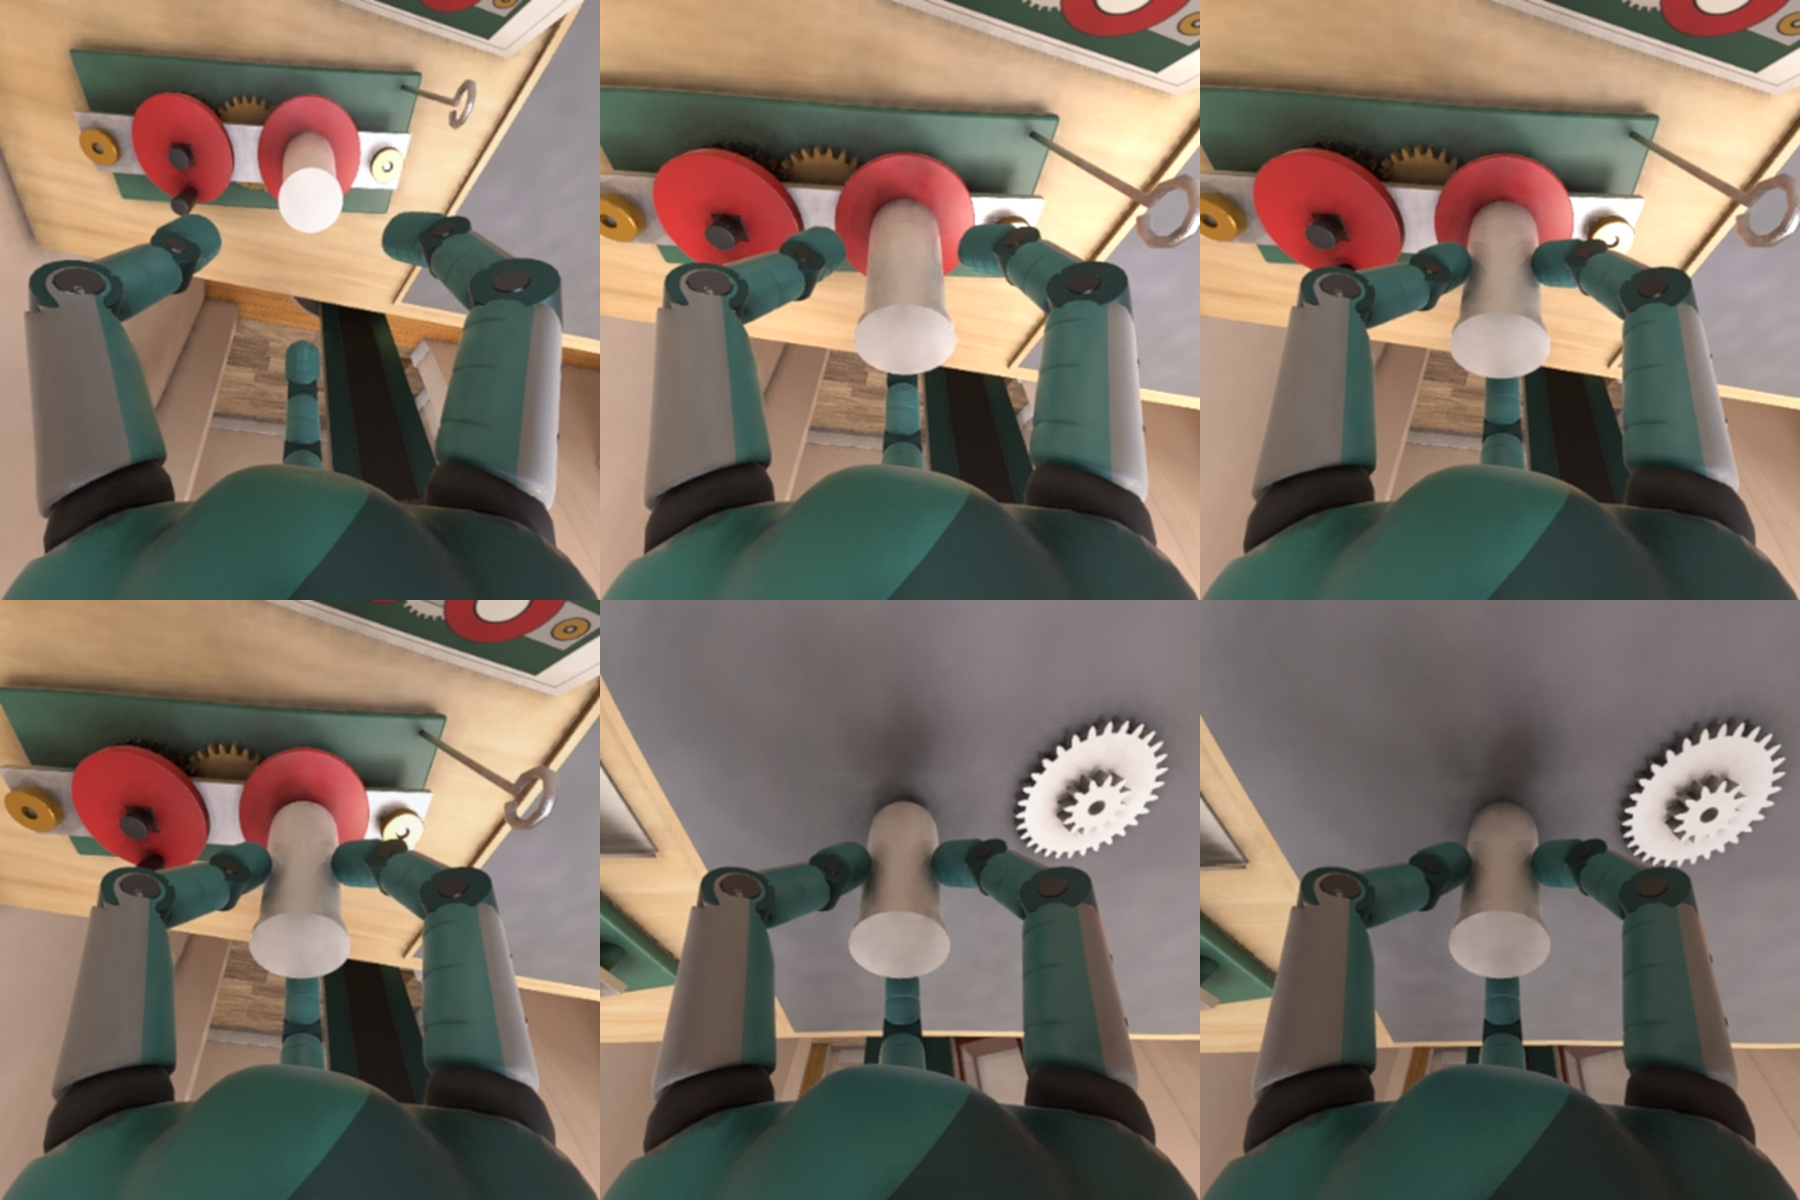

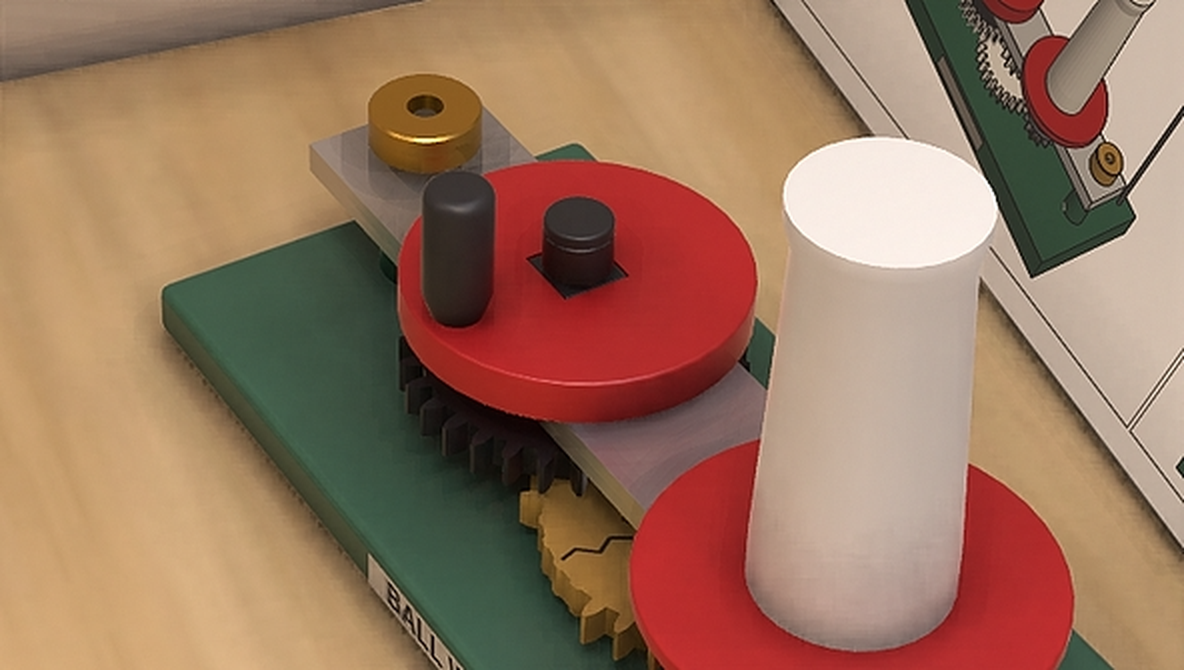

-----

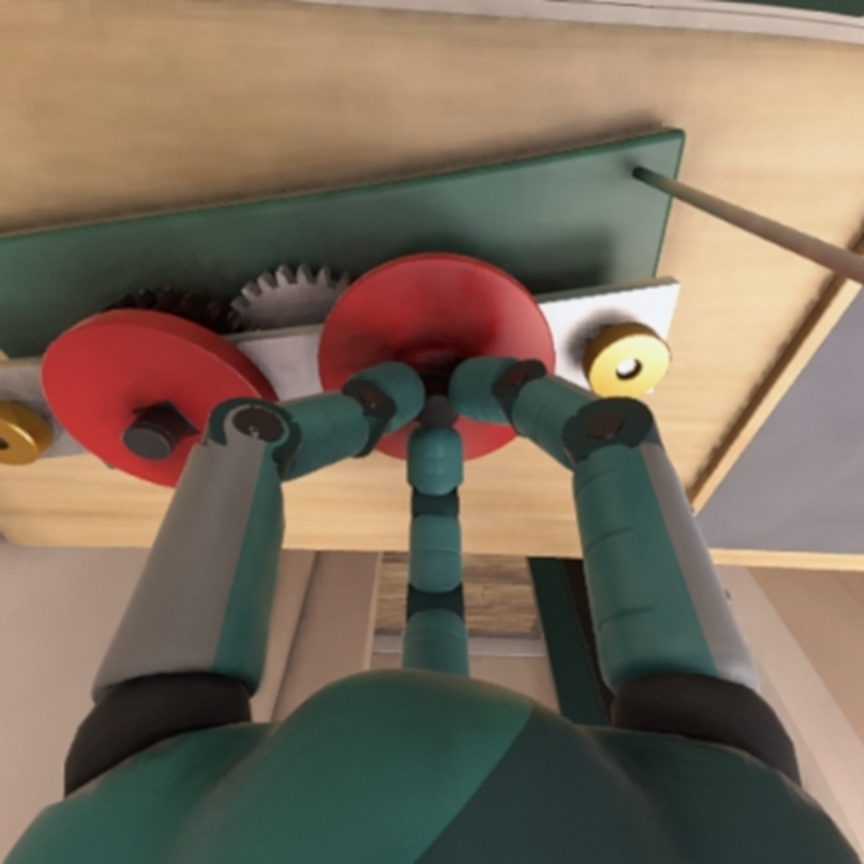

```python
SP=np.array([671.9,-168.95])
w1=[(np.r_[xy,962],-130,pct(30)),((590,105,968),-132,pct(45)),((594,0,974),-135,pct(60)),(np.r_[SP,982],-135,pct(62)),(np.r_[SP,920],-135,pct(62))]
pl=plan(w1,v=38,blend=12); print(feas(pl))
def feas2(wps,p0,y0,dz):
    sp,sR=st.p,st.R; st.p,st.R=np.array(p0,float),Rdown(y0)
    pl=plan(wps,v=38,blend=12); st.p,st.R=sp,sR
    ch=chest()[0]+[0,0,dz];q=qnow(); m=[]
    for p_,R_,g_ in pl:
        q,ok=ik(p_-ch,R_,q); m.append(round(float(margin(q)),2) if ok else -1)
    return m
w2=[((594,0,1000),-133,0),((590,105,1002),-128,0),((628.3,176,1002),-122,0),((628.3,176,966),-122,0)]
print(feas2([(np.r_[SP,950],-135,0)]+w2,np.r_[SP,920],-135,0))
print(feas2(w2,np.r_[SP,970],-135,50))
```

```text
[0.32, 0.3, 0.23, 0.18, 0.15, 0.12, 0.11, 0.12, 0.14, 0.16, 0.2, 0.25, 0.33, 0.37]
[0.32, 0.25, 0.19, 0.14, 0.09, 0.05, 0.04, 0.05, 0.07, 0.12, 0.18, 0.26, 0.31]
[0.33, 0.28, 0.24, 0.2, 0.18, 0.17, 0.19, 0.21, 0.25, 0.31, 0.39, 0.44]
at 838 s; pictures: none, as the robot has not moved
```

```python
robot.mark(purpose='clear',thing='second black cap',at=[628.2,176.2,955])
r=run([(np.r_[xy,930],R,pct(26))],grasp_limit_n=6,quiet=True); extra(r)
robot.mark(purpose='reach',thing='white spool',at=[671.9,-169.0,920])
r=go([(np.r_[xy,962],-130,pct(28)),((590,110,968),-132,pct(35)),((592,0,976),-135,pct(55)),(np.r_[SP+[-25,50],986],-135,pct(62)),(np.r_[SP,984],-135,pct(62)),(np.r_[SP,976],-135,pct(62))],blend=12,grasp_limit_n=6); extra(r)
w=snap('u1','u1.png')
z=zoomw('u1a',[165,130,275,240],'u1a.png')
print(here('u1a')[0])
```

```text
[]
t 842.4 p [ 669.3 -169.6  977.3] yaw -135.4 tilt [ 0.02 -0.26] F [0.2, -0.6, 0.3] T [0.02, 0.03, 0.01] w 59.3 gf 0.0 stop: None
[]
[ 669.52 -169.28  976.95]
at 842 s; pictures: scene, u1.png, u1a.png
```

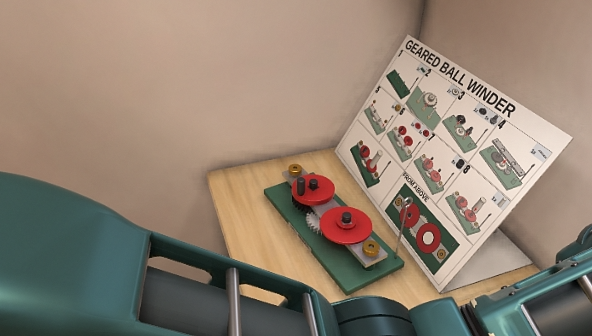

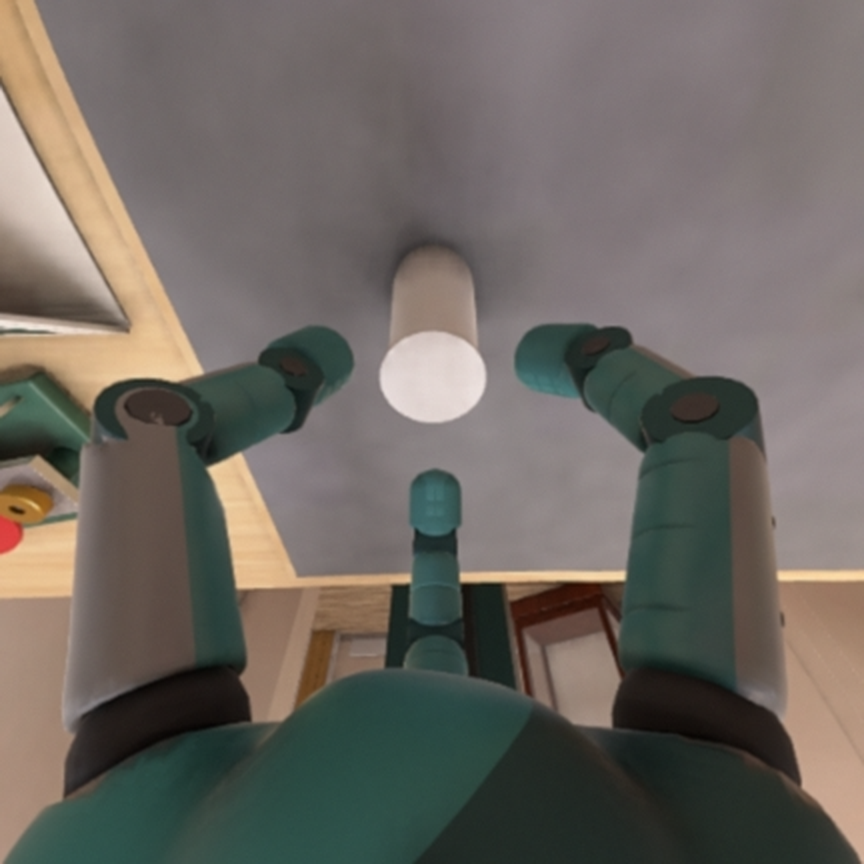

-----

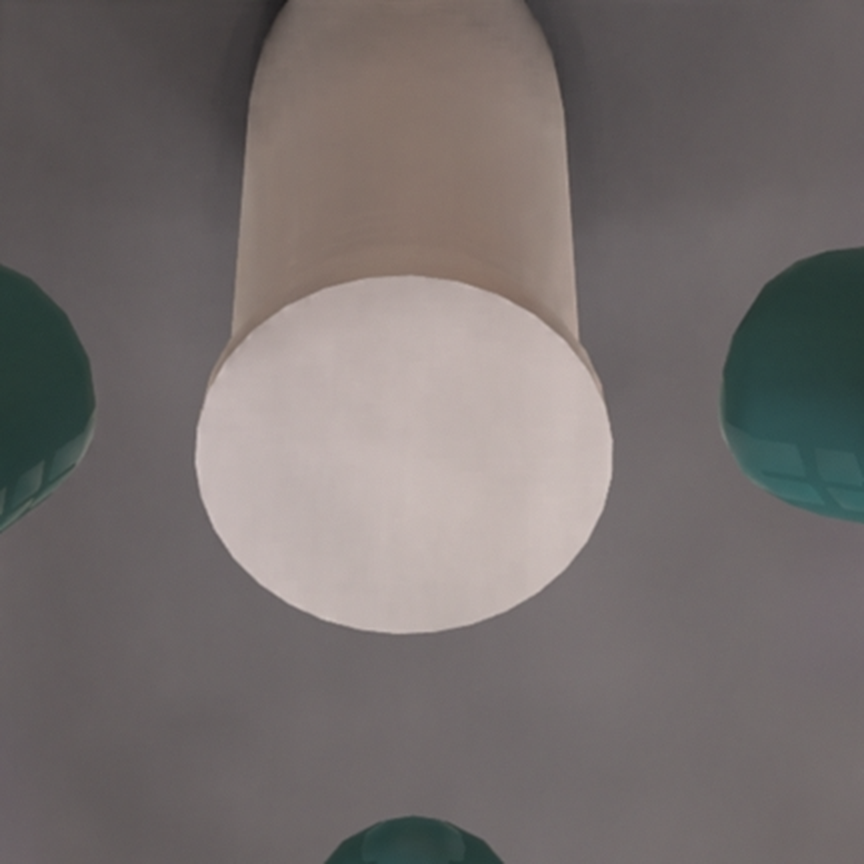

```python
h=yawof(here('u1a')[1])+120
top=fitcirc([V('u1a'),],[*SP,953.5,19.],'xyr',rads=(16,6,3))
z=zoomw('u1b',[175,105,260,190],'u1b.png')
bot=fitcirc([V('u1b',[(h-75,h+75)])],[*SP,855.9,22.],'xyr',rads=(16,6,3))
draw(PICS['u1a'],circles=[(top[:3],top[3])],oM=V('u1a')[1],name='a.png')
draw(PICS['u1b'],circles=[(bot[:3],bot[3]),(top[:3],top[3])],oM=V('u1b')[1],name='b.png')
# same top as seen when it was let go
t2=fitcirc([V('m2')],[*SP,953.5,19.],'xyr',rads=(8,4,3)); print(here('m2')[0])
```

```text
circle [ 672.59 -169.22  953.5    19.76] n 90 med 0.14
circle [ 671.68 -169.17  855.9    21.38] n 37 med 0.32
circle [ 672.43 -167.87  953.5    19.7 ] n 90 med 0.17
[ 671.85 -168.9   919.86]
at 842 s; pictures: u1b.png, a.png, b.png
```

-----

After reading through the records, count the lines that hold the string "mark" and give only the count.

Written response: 2